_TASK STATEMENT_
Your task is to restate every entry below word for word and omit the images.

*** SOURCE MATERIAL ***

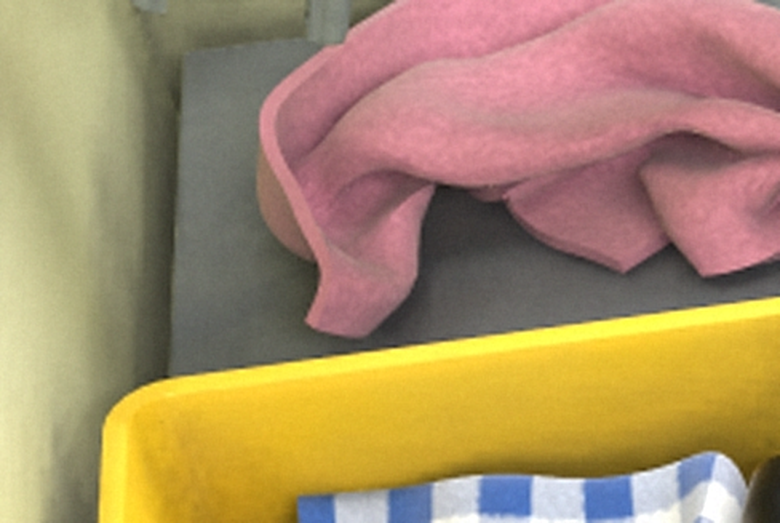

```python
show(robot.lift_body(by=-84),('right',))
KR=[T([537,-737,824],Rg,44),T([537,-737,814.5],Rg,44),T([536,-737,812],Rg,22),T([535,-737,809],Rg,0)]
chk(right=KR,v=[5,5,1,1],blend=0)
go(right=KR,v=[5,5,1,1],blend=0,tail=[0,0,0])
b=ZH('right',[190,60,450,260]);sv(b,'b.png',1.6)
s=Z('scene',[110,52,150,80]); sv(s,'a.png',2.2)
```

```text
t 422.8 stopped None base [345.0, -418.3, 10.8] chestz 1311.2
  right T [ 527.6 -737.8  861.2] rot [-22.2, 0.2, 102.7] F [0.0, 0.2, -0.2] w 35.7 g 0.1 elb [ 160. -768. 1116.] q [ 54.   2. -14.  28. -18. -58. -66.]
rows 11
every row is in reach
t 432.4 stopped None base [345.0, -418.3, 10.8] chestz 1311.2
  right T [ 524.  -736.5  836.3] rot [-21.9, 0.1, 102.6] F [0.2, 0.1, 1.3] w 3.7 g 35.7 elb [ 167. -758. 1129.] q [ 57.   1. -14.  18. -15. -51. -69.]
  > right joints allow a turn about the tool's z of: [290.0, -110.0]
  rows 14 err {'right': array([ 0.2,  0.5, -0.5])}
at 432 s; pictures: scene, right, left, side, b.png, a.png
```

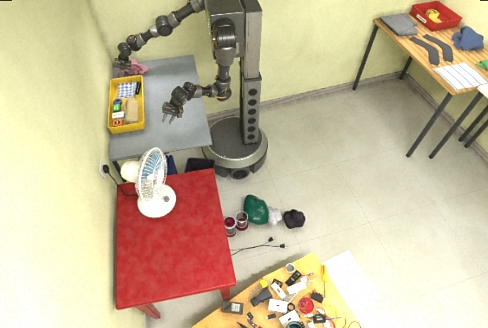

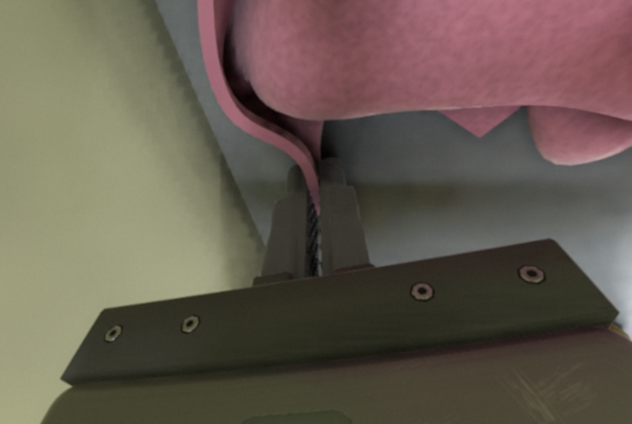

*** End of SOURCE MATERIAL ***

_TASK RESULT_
```python
show(robot.lift_body(by=-84),('right',))
KR=[T([537,-737,824],Rg,44),T([537,-737,814.5],Rg,44),T([536,-737,812],Rg,22),T([535,-737,809],Rg,0)]
chk(right=KR,v=[5,5,1,1],blend=0)
go(right=KR,v=[5,5,1,1],blend=0,tail=[0,0,0])
b=ZH('right',[190,60,450,260]);sv(b,'b.png',1.6)
s=Z('scene',[110,52,150,80]); sv(s,'a.png',2.2)
```

```text
t 422.8 stopped None base [345.0, -418.3, 10.8] chestz 1311.2
  right T [ 527.6 -737.8  861.2] rot [-22.2, 0.2, 102.7] F [0.0, 0.2, -0.2] w 35.7 g 0.1 elb [ 160. -768. 1116.] q [ 54.   2. -14.  28. -18. -58. -66.]
rows 11
every row is in reach
t 432.4 stopped None base [345.0, -418.3, 10.8] chestz 1311.2
  right T [ 524.  -736.5  836.3] rot [-21.9, 0.1, 102.6] F [0.2, 0.1, 1.3] w 3.7 g 35.7 elb [ 167. -758. 1129.] q [ 57.   1. -14.  18. -15. -51. -69.]
  > right joints allow a turn about the tool's z of: [290.0, -110.0]
  rows 14 err {'right': array([ 0.2,  0.5, -0.5])}
at 432 s; pictures: scene, right, left, side, b.png, a.png
```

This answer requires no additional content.